Cortar la corrupción que da poder a narcos en las cárceles

Las revelaciones sobre los lujos y privilegios de que gozaba el capo Jarvis Chimenes Pavão en la Penitenciaría de Tacumbú, con la evidente complicidad y protección de autoridades, confirma la vigencia de una gran estructura de corrupción, que permite a los reclusos vinculados a investigaciones sobre narcotráfico seguir manejando impunemente sus operaciones desde las cárceles. Cuesta creer que las más altas cúpulas del Gobierno ignoraban esta situación, ya que la misma se denunció varias veces a través de la prensa. El simple cambio del lugar de reclusión o la sustitución de algunos altos funcionarios no soluciona el problema. Hay que cortar de raíz la corrupción que les da poder a los narcos en las cárceles.

En varias ocasiones se denunció la anomalía de que algunos presos, principalmente procesados por crímenes como lavado de dinero y vinculados a investigaciones sobre narcotráfico, permanecían recluidos en las llamadas celdas vip, provistos de cuantiosos lujos y privilegios, desde donde seguían manejando impunemente sus operaciones delictivas.

En los últimos años hubo varios casos revelados a través de la prensa. En junio de 2015 se mostró que los procesados por narcotráfico, Tomás Rojas Cañete, alias Toma'i, y Carlos Caballero, alias Capilo, gozaban de celdas vip, el primero en la cárcel de Tacumbú y el segundo en la Agrupación Especializada de la Policía Nacional, con libre acceso a teléfonos celulares y conexiones a internet, entre otros privilegios.

En julio de 2015 se denunció que el entonces recluso Rubén Sánchez Garcete, alias Chicharõ, diputado suplente del Partido Colorado por Amambay, procesado por lavado de dinero, había llegado a montar libremente un puesto comando en su celda de Tacumbú, desde donde dirigía personalmente, a través de equipos de comunicación conectados a internet, la campaña electoral de su hermano, Denilso Sánchez, en las internas de la ANR, celebrando su victoria electoral como precandidato a intendente municipal de Capitán Bado, y luego como intendente electo, a pesar de ser también en su momento un prófugo de la Justicia.

Acerca del capo Jarvis Chimenes Pavão, condenado en Paraguay por lavado de dinero y en Brasil por narcotráfico, se han conocido testimonios de que el mismo seguía manejando sus operaciones desde la cárcel, pero aun así las recientemente divulgadas imágenes de su lujosa celda y los detalles revelados acerca de cómo las autoridades carcelarias le permitían disponer de todos los privilegios han causado sorpresa, indignación y alarma en la ciudadanía, ya que muestran el gran nivel de penetración del narcotráfico en las estructuras del Estado.

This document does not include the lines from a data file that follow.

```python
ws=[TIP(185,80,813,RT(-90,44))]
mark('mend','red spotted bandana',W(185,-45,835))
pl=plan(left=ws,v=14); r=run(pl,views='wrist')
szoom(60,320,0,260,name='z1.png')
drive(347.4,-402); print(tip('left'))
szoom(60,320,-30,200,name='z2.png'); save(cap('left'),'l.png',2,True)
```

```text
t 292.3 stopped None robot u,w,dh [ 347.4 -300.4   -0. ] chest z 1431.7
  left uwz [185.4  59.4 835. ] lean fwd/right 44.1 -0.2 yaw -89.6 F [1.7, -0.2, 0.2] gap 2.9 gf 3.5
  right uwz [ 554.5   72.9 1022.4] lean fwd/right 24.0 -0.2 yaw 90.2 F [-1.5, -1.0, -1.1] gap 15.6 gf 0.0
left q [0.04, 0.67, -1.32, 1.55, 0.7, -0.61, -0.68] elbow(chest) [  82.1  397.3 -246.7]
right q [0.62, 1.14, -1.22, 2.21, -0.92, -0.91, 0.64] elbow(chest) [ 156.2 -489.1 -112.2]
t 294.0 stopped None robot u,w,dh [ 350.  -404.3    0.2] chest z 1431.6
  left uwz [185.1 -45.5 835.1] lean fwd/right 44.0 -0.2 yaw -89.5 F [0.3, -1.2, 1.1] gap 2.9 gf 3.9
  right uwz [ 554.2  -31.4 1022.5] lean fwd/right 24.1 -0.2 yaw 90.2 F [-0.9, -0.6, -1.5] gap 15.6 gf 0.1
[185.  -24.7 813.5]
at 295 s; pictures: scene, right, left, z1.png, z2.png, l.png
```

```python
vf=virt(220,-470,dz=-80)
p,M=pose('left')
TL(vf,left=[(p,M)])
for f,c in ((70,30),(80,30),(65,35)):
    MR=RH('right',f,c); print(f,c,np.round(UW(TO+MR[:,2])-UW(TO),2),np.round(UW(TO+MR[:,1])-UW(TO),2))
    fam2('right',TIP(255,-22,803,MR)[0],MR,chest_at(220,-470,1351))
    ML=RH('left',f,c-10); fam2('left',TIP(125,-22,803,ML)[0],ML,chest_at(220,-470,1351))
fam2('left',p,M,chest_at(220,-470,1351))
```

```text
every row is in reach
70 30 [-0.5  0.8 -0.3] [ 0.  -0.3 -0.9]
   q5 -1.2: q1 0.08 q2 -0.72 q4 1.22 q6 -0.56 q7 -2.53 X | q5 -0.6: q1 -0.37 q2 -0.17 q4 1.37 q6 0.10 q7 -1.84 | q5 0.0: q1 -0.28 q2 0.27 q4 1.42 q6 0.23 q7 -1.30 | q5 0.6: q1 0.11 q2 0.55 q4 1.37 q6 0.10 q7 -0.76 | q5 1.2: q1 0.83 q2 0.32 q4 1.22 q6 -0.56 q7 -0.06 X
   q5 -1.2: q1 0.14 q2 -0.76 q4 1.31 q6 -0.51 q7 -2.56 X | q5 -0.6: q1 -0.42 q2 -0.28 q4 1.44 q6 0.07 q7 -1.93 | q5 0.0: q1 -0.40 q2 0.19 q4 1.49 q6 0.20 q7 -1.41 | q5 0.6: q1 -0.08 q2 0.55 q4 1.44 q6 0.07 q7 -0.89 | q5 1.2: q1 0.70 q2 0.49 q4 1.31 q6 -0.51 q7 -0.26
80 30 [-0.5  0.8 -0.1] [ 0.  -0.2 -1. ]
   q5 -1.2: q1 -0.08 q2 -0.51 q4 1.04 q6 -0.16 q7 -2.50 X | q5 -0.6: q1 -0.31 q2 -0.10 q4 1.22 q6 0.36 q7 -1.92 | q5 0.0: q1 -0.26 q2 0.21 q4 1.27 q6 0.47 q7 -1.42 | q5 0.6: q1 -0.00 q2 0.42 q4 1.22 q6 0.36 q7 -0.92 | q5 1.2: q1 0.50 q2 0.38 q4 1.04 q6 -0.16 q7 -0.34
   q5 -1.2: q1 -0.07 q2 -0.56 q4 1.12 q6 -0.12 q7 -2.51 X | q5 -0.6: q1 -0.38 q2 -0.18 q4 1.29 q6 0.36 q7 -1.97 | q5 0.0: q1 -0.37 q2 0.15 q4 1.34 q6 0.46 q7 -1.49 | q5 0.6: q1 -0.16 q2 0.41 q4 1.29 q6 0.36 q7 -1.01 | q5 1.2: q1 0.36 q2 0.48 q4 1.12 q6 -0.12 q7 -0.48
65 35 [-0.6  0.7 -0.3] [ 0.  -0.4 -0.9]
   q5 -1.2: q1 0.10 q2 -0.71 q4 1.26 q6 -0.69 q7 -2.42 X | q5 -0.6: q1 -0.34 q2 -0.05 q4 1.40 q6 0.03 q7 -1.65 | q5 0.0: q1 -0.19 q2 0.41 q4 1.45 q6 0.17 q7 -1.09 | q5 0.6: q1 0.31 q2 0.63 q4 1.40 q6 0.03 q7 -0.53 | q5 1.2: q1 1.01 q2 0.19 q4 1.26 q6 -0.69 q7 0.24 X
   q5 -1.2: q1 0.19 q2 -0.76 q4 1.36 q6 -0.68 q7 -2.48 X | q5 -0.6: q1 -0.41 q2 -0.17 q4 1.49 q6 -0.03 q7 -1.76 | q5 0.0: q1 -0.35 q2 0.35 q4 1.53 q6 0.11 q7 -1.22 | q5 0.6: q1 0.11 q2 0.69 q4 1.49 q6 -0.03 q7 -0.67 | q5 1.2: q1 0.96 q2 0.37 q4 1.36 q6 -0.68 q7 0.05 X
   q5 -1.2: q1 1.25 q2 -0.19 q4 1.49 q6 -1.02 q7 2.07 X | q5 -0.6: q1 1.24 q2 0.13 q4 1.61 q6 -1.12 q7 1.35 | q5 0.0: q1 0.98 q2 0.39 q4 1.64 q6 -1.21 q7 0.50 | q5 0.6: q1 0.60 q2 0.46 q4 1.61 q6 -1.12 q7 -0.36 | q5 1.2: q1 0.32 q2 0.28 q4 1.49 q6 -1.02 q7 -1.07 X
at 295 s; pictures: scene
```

Resulta difícil de creer que las más altas cúpulas del Gobierno no sabían que un poder criminal paralelo opera desde adentro de las cárceles, con la abierta complacencia y complicidad de quienes debían ejercer los controles para evitarlo.

Ya en enero de 2015, la Dirección General de Establecimientos Penitenciarios anunció que se iban a desmantelar las celdas vip en Tacumbú, algo que evidentemente no se cumplió.

De todos modos, es plausible que al fin se haya tomado la decisión de desalojar a Chimenes Pavão de su privilegiado alojamiento, pero el simple cambio del lugar de reclusión o la sustitución de algunos altos funcionarios no soluciona el problema. Hay que cortar de raíz la corrupción que le da poder a los narcos en las cárceles.